Cheyne-Stokes respiration
The Cheyne-Stokes respiration follows a unique pattern where the breathing builds up and slows down over a short period followed by regular bouts of apnea. The deep- shallow-deep pattern is followed by approximately 30 seconds of apnea and the cycle starts over again. Each cycle takes about 30 seconds to 2 minutes to complete.
Kussmaul’s Breathing
Hyperventilation characterized by constantly deep sighing respirations in a rapid manner. The true Kussmaul breathing is generally noted in the last stages of severe acidosis, most prominently diabetic ketoacidosis. Patients suffering from Kussmaul’s breathing become ‘air-hungry’ and are seen desperately gasping for more air.
Ataxia respirations
It is a type of completely irregular breathing which doesn’t follow any set pattern and consists of irregular bouts of apnea and pauses. Damage to medulla oblongata is its major cause.
What are Causes
Top 7 Causes as below:
- Diabetic Ketoacidosis (DKA)
Ketoacidosis is a complication caused in diabetes mellitus patients when the body starts burning fats instead of glucose for energy. The fat burning process produces abnormally high levels of blood acids called as the ketones. Kussmaul breathing is classically associated with Diabetic Ketocidosis. Ketocidosis stimulates both central and peripheral chemoreceptors controlling respiration, resulting into elevated and rhythmic breathing.
- Metabolic acidosis
Excessive production of acid or when the kidneys fail to remove enough acid from the body leads to metabolic acidosis. If left untreated, it might lead to acidemia in which the blood pH drops below 7.35. Metabolic acidosis is characterized by nausea, vomiting and deep rapid breathing (Kussmaul Respirations).
- Renal Failure
Renal or kidney failure is described as the loss of kidney’s water and waste product purification function. There are two main forms of failure – acute kidney injury which is often not reversible and chronic kidney disease which is not reversible. Long and deep breaths are a noted in patients suffering from acute renal failure.
- Peritonitis
The inflammation of peritoneum (a tissue that lines the inner walls of your abdomen, covering most of the abdominal organs) caused by a bacterial or fungal infection is known as peritonitis.
- Pneumonia
Inflammation in the lungs, primarily affecting the microscopic air sacs (alveoli) lining them, caused by infection from bacteria, viruses or other microorganisms, specific drugs and diseases is called as pneumonia. The most common symptoms of pneumonia include productive cough, fever and severe chills, shortness of breath, acute and stabbing chest pain, and an increased respiratory rate. The alveolar infection causes patients to become air hungry and take long deep breaths (Kussmaul breathing).
- Uremia
Uremia is a renal disease which accompanies renal failure as the kidney is not able to process urea as a waste product.

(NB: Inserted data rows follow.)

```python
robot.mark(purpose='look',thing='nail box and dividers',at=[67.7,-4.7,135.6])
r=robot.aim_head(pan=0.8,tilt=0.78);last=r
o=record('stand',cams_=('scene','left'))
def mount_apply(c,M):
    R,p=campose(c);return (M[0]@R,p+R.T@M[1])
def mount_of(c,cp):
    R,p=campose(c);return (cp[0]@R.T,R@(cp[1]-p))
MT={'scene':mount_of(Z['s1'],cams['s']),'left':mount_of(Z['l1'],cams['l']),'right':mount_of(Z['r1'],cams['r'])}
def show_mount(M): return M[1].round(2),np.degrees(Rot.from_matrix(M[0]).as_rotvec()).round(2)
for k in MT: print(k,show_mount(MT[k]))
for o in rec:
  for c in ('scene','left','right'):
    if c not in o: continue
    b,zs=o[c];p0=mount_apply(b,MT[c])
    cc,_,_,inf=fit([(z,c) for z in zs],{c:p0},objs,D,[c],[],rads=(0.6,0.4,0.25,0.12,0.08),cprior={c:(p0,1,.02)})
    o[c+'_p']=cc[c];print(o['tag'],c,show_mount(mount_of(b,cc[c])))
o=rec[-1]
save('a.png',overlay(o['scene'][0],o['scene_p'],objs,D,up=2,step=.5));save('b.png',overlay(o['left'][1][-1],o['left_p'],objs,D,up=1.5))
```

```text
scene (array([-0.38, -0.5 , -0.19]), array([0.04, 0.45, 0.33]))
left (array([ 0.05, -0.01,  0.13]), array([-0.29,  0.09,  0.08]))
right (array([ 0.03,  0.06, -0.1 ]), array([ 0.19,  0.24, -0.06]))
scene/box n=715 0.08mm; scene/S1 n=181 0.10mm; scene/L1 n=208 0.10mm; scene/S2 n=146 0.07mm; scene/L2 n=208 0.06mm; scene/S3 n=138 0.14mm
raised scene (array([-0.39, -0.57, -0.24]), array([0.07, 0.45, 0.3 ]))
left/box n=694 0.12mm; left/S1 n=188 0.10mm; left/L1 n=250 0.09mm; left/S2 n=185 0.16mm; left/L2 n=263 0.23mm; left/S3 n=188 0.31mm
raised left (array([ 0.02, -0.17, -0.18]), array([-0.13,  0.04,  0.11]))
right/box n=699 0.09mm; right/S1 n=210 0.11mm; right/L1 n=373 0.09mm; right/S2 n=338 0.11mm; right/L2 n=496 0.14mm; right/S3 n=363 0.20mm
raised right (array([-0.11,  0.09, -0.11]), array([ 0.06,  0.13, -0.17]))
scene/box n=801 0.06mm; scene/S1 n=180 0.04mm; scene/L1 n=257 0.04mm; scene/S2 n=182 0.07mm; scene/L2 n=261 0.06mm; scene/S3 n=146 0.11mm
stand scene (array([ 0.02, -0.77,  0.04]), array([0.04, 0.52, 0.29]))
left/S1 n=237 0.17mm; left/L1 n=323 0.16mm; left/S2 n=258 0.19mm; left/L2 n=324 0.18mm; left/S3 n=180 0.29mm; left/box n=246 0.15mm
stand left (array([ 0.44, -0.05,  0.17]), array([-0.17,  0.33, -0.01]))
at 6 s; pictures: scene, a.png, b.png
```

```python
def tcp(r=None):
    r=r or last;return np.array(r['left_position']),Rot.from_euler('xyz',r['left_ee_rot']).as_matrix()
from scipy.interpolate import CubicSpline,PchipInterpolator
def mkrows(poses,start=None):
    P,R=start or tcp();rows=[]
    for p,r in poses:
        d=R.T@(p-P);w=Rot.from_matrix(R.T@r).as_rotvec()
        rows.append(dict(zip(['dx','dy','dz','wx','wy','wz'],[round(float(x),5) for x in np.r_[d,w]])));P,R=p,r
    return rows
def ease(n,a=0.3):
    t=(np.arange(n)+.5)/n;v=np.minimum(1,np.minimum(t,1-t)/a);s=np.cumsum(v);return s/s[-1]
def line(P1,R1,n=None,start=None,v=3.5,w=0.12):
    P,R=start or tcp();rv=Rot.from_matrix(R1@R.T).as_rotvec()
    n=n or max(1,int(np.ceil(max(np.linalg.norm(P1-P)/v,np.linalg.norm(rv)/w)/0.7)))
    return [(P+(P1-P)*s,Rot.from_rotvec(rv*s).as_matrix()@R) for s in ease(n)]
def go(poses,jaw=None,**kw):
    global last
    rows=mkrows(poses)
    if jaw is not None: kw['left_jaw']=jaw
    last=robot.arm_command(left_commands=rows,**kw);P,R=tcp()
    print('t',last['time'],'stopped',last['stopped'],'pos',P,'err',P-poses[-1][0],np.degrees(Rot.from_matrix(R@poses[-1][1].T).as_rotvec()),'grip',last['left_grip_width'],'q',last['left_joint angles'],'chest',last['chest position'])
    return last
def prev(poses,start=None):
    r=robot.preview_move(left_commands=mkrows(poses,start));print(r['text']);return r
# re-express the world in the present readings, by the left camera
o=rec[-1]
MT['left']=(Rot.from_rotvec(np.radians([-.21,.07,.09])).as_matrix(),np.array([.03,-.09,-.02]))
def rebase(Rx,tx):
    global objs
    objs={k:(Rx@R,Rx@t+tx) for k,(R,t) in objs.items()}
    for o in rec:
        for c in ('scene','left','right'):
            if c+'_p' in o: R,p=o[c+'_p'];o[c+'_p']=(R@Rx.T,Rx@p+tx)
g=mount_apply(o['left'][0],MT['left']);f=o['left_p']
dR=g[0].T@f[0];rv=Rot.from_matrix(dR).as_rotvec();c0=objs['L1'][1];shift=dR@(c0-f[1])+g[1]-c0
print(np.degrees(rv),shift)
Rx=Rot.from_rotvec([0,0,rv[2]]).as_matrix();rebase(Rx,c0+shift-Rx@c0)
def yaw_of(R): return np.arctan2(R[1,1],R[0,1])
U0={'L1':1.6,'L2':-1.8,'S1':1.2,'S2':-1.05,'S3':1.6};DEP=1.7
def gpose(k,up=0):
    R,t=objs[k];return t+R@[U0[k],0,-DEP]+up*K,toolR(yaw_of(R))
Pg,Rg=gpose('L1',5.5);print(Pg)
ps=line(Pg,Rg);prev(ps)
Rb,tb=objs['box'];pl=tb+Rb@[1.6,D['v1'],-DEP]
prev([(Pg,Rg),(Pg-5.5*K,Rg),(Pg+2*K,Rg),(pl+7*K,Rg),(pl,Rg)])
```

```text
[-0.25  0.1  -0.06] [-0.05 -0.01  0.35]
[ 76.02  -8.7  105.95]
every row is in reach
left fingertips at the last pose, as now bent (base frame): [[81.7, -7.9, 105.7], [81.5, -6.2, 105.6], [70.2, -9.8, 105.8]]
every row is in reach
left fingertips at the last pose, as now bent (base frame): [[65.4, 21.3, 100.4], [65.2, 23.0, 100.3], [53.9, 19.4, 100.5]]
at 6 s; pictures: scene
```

The retention of urea in blood causes uremia. The symptoms of uremia include nausea, vomiting, shortness of breath, cold, fatigue and more.
- Drug administration
When sodium benzoate or sodium phenylacetate are administered to a patient through the intravenous solution, there are chances that Kussmaul respiration might be caused.
Treatment
Kussmaul respiration is mostly caused by patients primarily affected by diseases like diabetic ketoacidosis, uremia, renal failure, etc. Hence the only cure for Kussmaul breathing is to treat these underlying diseases.